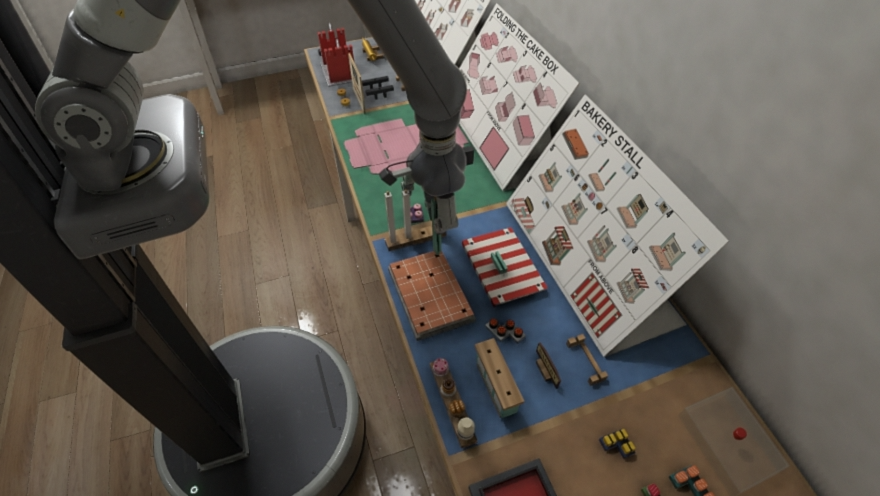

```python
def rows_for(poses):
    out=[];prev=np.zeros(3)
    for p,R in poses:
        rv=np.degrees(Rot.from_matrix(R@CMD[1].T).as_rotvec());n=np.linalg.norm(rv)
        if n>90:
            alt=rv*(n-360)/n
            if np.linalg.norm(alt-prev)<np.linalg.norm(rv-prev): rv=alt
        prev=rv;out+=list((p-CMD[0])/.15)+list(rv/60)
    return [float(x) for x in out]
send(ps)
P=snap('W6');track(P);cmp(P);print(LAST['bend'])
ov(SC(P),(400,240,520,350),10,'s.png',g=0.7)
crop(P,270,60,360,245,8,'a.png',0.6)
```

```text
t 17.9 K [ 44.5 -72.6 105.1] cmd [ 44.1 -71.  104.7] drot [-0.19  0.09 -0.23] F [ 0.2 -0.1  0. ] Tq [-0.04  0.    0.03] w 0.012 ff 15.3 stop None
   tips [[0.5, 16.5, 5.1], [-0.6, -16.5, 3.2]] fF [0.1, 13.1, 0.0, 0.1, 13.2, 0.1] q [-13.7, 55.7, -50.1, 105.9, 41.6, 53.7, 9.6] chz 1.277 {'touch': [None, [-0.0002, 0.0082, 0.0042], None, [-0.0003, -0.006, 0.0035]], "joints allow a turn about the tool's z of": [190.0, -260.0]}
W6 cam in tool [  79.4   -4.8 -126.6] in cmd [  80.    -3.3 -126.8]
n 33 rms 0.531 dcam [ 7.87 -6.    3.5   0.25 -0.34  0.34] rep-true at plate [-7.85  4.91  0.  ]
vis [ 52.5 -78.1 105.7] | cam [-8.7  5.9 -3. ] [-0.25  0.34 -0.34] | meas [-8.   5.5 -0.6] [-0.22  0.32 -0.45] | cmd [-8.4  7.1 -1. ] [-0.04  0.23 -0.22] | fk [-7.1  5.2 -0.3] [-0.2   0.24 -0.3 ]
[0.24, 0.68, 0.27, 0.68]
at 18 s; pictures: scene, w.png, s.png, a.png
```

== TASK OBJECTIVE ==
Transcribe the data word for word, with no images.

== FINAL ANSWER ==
```python
def rows_for(poses):
    out=[];prev=np.zeros(3)
    for p,R in poses:
        rv=np.degrees(Rot.from_matrix(R@CMD[1].T).as_rotvec());n=np.linalg.norm(rv)
        if n>90:
            alt=rv*(n-360)/n
            if np.linalg.norm(alt-prev)<np.linalg.norm(rv-prev): rv=alt
        prev=rv;out+=list((p-CMD[0])/.15)+list(rv/60)
    return [float(x) for x in out]
send(ps)
P=snap('W6');track(P);cmp(P);print(LAST['bend'])
ov(SC(P),(400,240,520,350),10,'s.png',g=0.7)
crop(P,270,60,360,245,8,'a.png',0.6)
```

```text
t 17.9 K [ 44.5 -72.6 105.1] cmd [ 44.1 -71.  104.7] drot [-0.19  0.09 -0.23] F [ 0.2 -0.1  0. ] Tq [-0.04  0.    0.03] w 0.012 ff 15.3 stop None
   tips [[0.5, 16.5, 5.1], [-0.6, -16.5, 3.2]] fF [0.1, 13.1, 0.0, 0.1, 13.2, 0.1] q [-13.7, 55.7, -50.1, 105.9, 41.6, 53.7, 9.6] chz 1.277 {'touch': [None, [-0.0002, 0.0082, 0.0042], None, [-0.0003, -0.006, 0.0035]], "joints allow a turn about the tool's z of": [190.0, -260.0]}
W6 cam in tool [  79.4   -4.8 -126.6] in cmd [  80.    -3.3 -126.8]
n 33 rms 0.531 dcam [ 7.87 -6.    3.5   0.25 -0.34  0.34] rep-true at plate [-7.85  4.91  0.  ]
vis [ 52.5 -78.1 105.7] | cam [-8.7  5.9 -3. ] [-0.25  0.34 -0.34] | meas [-8.   5.5 -0.6] [-0.22  0.32 -0.45] | cmd [-8.4  7.1 -1. ] [-0.04  0.23 -0.22] | fk [-7.1  5.2 -0.3] [-0.2   0.24 -0.3 ]
[0.24, 0.68, 0.27, 0.68]
at 18 s; pictures: scene, w.png, s.png, a.png
```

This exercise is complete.